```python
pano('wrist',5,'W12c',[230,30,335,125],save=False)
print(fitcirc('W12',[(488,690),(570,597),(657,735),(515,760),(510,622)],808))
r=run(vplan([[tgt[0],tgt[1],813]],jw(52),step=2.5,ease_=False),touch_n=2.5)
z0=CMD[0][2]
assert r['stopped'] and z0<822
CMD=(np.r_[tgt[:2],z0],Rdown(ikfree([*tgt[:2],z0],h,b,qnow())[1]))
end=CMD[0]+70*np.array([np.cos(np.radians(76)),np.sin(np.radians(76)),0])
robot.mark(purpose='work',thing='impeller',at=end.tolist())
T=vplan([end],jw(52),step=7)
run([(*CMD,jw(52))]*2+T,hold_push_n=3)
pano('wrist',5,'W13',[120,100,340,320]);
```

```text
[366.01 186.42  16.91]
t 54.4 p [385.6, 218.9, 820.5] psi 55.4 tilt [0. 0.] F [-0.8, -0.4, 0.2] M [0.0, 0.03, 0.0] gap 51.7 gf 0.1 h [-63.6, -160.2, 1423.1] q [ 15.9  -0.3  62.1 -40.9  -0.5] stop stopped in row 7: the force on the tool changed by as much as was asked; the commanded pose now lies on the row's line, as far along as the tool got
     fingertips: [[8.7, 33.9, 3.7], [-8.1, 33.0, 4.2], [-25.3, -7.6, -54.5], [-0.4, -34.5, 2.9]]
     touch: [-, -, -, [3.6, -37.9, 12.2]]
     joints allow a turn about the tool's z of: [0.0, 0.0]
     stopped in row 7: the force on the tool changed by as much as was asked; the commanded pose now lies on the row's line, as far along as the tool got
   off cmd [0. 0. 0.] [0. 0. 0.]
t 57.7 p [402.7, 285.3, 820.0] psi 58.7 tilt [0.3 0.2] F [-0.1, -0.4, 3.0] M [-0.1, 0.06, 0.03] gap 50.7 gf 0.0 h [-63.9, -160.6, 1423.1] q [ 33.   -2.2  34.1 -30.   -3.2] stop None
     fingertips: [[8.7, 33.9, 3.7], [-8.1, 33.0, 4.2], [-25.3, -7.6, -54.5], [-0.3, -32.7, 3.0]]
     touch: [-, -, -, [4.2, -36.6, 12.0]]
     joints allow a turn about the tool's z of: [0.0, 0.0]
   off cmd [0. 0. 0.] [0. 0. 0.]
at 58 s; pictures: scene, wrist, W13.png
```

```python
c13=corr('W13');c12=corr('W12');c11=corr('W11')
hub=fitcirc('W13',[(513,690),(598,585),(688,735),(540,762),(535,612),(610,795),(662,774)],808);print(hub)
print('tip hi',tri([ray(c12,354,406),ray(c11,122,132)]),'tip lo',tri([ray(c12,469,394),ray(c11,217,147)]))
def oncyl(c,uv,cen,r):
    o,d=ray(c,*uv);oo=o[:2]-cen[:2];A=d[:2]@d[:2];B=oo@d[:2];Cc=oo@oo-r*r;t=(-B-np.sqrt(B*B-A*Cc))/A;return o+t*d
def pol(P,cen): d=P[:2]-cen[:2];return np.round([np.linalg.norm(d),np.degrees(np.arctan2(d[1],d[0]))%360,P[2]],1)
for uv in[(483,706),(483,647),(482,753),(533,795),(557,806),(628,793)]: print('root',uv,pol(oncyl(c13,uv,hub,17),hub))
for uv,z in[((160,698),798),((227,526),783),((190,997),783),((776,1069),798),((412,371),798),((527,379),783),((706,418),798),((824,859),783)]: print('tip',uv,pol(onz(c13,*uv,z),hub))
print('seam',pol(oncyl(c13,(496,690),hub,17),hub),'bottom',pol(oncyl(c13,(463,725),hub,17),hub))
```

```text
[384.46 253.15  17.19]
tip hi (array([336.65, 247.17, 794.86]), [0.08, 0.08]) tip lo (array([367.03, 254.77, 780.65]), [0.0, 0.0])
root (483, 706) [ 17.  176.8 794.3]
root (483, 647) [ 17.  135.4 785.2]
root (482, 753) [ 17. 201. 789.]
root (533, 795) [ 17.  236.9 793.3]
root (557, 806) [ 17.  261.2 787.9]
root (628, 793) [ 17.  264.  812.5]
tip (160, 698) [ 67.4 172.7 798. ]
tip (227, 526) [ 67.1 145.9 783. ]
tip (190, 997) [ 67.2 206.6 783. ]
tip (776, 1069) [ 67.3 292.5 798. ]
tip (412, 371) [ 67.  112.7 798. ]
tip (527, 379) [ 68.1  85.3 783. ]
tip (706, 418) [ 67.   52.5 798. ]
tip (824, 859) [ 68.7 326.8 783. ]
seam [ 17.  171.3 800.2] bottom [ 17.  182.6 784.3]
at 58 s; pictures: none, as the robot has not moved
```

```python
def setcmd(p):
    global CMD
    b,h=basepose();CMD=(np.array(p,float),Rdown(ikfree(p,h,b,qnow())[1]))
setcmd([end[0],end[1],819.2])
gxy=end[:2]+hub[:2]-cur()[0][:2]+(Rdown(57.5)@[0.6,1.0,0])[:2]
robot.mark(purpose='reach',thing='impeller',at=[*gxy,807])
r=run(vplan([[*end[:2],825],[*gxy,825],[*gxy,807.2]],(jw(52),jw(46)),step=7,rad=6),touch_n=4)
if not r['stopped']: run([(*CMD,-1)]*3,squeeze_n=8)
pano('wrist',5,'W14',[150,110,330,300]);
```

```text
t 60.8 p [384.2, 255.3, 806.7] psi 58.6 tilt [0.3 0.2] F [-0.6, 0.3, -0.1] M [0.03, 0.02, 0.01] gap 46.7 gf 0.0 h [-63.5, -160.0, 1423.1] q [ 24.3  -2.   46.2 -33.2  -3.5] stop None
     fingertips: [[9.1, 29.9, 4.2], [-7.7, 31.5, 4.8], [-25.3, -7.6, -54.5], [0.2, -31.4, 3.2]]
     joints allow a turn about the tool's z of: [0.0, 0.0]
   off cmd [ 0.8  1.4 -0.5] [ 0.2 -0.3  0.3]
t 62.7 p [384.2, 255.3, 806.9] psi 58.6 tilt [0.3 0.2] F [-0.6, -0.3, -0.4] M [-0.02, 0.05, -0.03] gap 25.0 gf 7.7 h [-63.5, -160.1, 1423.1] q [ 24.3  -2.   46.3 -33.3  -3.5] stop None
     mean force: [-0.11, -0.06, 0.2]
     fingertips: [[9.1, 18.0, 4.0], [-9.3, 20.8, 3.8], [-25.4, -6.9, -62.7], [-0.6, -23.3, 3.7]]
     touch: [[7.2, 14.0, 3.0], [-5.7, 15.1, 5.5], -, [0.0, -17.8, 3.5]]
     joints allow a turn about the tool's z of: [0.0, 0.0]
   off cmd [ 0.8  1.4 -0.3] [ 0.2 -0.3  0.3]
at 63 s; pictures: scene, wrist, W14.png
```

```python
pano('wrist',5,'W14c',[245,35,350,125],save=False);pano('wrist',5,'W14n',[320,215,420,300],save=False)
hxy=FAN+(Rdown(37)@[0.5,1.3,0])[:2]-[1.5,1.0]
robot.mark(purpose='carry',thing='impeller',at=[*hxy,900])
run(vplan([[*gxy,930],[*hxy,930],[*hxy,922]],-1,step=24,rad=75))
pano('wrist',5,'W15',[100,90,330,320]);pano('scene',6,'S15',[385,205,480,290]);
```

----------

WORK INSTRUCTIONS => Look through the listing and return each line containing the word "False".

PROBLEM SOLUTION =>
pano('wrist',5,'W12c',[230,30,335,125],save=False)
r=run(vplan([[tgt[0],tgt[1],813]],jw(52),step=2.5,ease_=False),touch_n=2.5)
pano('wrist',5,'W14c',[245,35,350,125],save=False);pano('wrist',5,'W14n',[320,215,420,300],save=False)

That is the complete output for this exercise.